Jones Act Waived for Disaster Relief in Puerto Rico

  • Jones Act Waived for Disaster Relief in Puerto Rico

Jones Act Waived for Disaster Relief in Puerto Rico

Both Republicans and Democrats urged the President to waive the 1920 Jones Act, an obscure law which requires all goods carried between United States ports to be transferred on U.S. ships, saying it could help get desperately needed aid to the island after it was battered by Hurricane Maria.

"Pence touted the White House's efforts on Thursday during an address in Detroit".

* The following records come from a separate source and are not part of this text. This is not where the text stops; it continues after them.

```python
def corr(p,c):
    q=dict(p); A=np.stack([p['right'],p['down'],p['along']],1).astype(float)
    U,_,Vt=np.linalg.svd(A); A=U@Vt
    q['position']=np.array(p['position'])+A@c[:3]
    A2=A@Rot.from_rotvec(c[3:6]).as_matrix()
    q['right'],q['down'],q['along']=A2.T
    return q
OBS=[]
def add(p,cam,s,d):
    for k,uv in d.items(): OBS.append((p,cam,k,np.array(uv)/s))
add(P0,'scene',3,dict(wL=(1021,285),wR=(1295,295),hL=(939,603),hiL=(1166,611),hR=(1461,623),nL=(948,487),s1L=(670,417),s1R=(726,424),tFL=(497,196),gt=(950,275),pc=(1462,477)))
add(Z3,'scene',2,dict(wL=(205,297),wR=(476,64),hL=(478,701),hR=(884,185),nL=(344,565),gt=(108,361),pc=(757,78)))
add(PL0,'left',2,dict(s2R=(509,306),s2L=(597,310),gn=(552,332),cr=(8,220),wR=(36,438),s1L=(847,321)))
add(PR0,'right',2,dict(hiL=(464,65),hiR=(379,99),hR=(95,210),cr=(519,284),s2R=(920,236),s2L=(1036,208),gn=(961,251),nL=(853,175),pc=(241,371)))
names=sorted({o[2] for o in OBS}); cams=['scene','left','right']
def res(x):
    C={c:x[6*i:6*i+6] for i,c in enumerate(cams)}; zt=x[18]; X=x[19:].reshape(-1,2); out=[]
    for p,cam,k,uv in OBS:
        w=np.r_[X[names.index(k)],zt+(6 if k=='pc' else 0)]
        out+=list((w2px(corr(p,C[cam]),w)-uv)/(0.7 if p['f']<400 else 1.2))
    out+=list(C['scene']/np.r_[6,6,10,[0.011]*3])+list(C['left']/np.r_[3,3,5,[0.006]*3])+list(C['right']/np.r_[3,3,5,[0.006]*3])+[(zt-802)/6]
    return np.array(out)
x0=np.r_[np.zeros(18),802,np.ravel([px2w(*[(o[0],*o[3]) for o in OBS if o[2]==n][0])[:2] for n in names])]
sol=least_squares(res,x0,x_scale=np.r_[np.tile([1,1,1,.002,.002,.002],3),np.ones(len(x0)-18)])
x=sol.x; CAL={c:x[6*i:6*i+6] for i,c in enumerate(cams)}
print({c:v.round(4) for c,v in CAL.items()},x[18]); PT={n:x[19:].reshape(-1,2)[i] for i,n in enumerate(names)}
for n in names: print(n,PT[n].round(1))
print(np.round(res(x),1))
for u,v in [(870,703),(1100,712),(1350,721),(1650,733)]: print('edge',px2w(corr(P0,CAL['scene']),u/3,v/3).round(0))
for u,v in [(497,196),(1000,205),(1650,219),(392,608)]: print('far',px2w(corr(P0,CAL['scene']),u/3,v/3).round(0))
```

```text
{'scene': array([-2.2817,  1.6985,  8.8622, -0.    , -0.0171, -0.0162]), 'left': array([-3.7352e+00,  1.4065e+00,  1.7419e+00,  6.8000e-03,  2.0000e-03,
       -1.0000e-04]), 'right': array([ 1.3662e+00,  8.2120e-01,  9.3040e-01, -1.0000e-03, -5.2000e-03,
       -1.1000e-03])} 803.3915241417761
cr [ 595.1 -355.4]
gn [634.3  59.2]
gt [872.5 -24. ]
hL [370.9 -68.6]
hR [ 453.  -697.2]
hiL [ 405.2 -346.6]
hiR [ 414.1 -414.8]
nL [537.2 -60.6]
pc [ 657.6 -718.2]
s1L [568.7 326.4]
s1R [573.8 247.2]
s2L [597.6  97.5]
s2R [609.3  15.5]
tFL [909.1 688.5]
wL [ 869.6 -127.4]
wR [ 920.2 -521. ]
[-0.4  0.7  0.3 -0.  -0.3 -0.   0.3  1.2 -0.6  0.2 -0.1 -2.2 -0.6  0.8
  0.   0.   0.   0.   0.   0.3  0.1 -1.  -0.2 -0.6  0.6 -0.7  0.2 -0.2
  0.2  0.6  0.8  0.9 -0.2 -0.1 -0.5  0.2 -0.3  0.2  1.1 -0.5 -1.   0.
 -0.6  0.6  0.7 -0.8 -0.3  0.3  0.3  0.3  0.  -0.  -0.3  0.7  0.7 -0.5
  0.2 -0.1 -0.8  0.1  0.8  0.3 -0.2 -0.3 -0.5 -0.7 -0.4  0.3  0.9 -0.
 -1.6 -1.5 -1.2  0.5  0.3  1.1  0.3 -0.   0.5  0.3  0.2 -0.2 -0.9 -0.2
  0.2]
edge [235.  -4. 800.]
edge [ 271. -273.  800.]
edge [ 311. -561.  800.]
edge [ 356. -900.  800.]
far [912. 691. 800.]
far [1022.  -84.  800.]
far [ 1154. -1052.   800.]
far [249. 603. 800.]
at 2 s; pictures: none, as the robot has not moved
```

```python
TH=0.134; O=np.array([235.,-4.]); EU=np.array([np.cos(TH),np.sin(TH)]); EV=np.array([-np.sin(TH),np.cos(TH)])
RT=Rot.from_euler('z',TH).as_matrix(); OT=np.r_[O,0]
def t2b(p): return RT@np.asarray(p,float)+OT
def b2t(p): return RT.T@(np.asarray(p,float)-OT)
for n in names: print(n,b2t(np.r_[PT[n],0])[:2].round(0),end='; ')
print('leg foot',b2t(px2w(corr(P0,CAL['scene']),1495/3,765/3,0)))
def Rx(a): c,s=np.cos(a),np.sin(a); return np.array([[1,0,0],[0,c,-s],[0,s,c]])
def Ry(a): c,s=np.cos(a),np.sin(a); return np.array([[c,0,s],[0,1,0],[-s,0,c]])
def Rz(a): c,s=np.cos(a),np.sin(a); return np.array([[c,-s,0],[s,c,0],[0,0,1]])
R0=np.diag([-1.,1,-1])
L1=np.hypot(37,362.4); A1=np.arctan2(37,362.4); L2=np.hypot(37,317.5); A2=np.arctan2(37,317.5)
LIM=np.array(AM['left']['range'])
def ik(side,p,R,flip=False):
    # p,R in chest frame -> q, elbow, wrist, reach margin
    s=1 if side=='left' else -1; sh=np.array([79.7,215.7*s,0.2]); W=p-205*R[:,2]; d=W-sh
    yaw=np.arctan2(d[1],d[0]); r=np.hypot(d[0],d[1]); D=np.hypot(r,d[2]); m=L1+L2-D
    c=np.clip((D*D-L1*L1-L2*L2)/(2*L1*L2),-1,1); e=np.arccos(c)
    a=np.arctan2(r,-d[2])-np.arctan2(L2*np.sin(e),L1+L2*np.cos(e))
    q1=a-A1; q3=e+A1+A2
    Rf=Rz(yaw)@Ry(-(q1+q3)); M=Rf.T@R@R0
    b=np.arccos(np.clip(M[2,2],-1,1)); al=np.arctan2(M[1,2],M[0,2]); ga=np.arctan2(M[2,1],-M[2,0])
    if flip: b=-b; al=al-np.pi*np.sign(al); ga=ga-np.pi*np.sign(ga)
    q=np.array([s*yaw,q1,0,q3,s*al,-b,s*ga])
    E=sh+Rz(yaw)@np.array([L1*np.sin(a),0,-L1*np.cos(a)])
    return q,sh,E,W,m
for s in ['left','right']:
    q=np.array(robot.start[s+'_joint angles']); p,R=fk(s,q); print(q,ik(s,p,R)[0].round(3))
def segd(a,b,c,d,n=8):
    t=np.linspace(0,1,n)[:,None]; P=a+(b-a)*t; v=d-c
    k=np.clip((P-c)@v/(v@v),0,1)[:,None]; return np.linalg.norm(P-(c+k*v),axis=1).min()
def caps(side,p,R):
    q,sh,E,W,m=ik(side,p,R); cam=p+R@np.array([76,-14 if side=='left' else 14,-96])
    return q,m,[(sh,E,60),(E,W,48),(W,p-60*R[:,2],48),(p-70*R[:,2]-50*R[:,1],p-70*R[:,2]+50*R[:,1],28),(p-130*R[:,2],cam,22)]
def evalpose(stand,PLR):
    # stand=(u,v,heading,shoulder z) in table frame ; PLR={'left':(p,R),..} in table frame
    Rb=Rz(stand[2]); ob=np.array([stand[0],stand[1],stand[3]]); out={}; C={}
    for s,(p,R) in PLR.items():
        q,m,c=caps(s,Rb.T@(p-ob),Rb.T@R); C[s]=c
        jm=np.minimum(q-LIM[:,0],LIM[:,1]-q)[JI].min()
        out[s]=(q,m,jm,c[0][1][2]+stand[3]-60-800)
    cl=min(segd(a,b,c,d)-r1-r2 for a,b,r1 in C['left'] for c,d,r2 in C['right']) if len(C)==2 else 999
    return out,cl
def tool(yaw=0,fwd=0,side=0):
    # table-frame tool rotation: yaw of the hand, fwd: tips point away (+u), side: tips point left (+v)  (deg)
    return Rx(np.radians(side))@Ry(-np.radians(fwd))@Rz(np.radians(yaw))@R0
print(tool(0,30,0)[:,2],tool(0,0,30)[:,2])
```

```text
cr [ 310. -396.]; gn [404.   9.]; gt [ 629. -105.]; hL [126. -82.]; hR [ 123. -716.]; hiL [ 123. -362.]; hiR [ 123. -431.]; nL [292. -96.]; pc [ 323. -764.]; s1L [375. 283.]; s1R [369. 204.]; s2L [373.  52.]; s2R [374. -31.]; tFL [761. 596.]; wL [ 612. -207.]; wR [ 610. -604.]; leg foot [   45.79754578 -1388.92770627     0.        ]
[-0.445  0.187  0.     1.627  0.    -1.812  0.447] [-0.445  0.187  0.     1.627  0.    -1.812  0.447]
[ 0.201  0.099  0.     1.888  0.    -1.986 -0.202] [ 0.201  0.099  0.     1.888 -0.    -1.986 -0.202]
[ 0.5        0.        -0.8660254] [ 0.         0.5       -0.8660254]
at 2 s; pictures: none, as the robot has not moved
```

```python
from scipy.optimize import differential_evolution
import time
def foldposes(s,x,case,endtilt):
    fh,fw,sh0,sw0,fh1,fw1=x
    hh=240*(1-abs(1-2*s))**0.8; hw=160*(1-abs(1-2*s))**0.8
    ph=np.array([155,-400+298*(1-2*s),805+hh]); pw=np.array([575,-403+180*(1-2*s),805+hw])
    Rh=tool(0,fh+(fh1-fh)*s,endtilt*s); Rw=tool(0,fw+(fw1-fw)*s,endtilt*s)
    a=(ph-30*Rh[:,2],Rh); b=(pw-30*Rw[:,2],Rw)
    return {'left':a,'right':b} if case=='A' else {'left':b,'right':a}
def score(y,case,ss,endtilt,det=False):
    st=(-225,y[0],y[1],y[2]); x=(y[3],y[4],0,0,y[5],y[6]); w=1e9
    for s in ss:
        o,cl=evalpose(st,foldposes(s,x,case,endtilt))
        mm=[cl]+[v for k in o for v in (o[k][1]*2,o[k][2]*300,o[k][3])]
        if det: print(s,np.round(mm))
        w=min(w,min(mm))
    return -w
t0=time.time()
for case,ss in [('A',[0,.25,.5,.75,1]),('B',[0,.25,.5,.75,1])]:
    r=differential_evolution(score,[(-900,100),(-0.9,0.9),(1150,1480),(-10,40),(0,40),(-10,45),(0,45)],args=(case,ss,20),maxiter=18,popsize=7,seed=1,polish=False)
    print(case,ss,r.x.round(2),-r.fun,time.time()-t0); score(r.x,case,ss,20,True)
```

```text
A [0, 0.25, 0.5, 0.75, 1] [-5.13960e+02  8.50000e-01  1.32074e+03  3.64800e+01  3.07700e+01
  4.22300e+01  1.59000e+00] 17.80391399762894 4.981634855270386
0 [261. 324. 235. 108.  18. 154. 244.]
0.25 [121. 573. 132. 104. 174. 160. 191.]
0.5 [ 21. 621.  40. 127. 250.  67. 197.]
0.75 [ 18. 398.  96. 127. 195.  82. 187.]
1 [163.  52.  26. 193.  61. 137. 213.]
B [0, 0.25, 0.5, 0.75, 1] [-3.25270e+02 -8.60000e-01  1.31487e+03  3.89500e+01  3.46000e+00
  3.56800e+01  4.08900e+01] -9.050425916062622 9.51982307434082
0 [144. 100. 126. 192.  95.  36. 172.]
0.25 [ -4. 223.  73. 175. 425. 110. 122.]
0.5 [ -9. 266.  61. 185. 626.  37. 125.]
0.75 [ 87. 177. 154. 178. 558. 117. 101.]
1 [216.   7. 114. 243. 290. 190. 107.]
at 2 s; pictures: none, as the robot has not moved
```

Republicans and Democrats had urged Mr Trump to waive a little-known federal law called the Jones Act that prohibits foreign-flagged ships from shuttling goods between U.S. ports.

Radamez Montanez, a building administrator from the municipality of Carolina, east of capital city San Juan, said he had been without water and electricity at home since Hurricane Irma grazed the island two weeks before Maria. "Our focus is not necessarily restoring energy".

John McCain has said that the Jones Act makes it twice as expensive to ship goods from the mainland to Puerto Rico as it is to ship them from foreign ports, a burden that the University of Puerto Rico has estimated costs the island $537 million a year.

President Trump will be visiting Puerto Rico and the U.S. Virgin Islands on October 3.

"The electrical grid and other infrastructure were already in very, very poor shape, they were at their life's end prior to the hurricanes, and now virtually everything has been wiped out", Trump said.

Here's a brief guide to the law, what it does, and why Puerto Rico wanted it waived.

President Donald Trump says he hadn't heard his acting homeland security secretary's much-criticized remark that the federal relief effort in Puerto Rico is a "good news story". Trump said in an early morning Tweet.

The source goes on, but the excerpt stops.